Mijn naam is Lotte, somnoloog bij het Nederlands Slaap Instituut. Al twaalf jaar observeer ik het nachtleven van mensen — niet in cafés of clubs, maar in een stille kamer gevuld met zachte piepjes van meetapparatuur, het geritsel van lakens en het ritme van een slapend lichaam.

Soms voelt het alsof ik ’s nachts meer weet over iemand dan zijzelf overdag durven toe te geven.

De man die nooit sliep

Een paar maanden geleden werd Tom aangemeld, een vrachtwagenchauffeur van begin veertig. Hij kwam binnen met de uitstraling van iemand die al te lang op reserve draait. Zijn ogen stonden waterig, en zijn knieën knikten lichtjes terwijl hij me een hand gaf.

“Volgens mijn vrouw slaap ik,” zei hij. “Maar ik word wakker alsof ik de hele nacht stenen heb gesjouwd.”

We installeerden hem voor een polysomnografie: sensoren op zijn hoofd, borst, benen; een kleine neusklem; een band rond zijn buik.

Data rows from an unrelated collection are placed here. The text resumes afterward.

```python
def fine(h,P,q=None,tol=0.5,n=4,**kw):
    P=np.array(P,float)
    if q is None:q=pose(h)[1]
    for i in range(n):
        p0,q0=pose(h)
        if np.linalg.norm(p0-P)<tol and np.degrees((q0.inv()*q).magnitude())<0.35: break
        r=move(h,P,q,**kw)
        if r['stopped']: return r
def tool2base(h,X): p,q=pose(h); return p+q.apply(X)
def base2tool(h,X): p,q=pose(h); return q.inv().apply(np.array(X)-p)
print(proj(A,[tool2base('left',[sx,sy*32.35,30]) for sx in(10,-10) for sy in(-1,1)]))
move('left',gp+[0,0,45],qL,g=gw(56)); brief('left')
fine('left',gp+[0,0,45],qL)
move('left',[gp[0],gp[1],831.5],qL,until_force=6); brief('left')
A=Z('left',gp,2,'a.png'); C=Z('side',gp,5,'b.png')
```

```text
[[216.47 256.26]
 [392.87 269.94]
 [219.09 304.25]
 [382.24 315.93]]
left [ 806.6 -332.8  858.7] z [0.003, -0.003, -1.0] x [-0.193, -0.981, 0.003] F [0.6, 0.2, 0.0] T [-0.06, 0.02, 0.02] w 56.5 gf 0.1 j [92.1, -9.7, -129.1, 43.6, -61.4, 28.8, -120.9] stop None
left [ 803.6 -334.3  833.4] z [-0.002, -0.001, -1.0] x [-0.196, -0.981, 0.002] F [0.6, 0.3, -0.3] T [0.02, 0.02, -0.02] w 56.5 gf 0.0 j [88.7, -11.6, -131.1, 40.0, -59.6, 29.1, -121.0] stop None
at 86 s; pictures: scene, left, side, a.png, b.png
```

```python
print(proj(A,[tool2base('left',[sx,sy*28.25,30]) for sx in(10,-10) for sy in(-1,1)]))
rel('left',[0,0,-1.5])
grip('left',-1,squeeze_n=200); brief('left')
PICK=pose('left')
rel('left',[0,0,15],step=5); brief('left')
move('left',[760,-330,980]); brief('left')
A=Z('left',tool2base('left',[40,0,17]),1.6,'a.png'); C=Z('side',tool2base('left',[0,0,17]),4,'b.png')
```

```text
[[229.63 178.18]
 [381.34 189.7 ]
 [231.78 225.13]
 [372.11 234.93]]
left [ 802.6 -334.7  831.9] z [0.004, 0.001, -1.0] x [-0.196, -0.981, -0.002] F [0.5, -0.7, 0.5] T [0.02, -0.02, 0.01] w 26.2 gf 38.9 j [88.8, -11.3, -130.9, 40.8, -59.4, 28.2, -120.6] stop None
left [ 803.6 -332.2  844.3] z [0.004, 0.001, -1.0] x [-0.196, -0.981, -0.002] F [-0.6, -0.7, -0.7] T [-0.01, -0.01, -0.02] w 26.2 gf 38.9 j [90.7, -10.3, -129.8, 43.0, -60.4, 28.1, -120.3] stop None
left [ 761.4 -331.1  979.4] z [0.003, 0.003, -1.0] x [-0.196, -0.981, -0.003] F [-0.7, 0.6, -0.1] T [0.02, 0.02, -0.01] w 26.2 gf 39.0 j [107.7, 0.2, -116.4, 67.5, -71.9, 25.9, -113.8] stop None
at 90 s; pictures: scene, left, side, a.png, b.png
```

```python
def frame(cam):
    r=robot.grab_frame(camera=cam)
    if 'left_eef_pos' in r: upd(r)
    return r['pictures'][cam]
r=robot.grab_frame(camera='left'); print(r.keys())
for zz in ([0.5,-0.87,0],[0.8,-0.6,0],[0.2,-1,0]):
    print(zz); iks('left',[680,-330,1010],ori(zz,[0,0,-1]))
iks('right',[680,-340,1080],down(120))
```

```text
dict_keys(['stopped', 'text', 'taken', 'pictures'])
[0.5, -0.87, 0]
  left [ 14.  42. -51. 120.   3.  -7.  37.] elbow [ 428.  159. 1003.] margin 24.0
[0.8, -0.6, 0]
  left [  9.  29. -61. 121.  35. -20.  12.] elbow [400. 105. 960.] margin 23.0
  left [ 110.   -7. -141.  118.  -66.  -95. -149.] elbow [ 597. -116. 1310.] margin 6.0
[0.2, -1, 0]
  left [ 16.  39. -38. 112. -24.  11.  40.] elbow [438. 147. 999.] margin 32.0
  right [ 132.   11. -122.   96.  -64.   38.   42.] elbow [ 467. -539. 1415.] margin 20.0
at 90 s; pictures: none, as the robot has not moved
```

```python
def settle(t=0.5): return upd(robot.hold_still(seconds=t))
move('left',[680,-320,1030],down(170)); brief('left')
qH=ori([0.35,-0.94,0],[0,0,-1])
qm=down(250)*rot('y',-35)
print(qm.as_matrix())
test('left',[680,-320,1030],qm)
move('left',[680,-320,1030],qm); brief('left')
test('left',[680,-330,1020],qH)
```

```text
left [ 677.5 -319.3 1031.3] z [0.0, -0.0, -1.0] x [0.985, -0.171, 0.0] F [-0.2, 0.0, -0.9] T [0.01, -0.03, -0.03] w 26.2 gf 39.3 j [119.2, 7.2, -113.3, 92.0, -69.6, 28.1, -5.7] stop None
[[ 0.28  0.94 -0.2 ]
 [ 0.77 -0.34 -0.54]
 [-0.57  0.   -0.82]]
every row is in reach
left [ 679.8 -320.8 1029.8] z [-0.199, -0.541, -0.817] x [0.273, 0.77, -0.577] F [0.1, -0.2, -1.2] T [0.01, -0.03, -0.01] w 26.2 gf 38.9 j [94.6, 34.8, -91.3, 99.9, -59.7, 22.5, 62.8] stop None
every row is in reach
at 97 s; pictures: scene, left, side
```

Voor veel mensen voelt het alsof ze in een sciencefictionfilm belanden, maar Tom haalde zijn schouders op. “Alles beter dan dit,” mompelde hij.

Toen het licht uitging, begon mijn werk. Ik keek naar de schermen die zijn hersengolven, ademhaling en hartslag in kleuren en grafieken vertaalden. Het duurde bijna een uur voor hij eindelijk in slaap viel — een licht, onrustig type slaap dat meer leek op drijven dan op rusten.

De stilte die schreeuwde

Rond half drie werd zijn ademhaling plots oppervlakkig. De grafiek viel bijna vlak. Ik boog voorover. Dit patroon kende ik: obstructieve slaapapneu. Maar bij Tom was het hevig. Zijn adem stokte soms wel dertig seconden. Zijn lichaam voerde een stille strijd zonder dat hij het wist.

Na elke pauze volgde een schokje door zijn spieren, een bijna onzichtbare schrikreactie. Zijn hartslag schoot telkens als een veer omhoog.

Ik keek naar hem door het glazen raam. Hij lag stil, alsof hij juist vredig sliep. Maar de stilte op het scherm schreeuwde om hulp.

Het ontwaken

De volgende ochtend keek Tom me aan alsof hij bang was voor het antwoord. Ik vertelde hem wat ik had gezien. Hij slikte.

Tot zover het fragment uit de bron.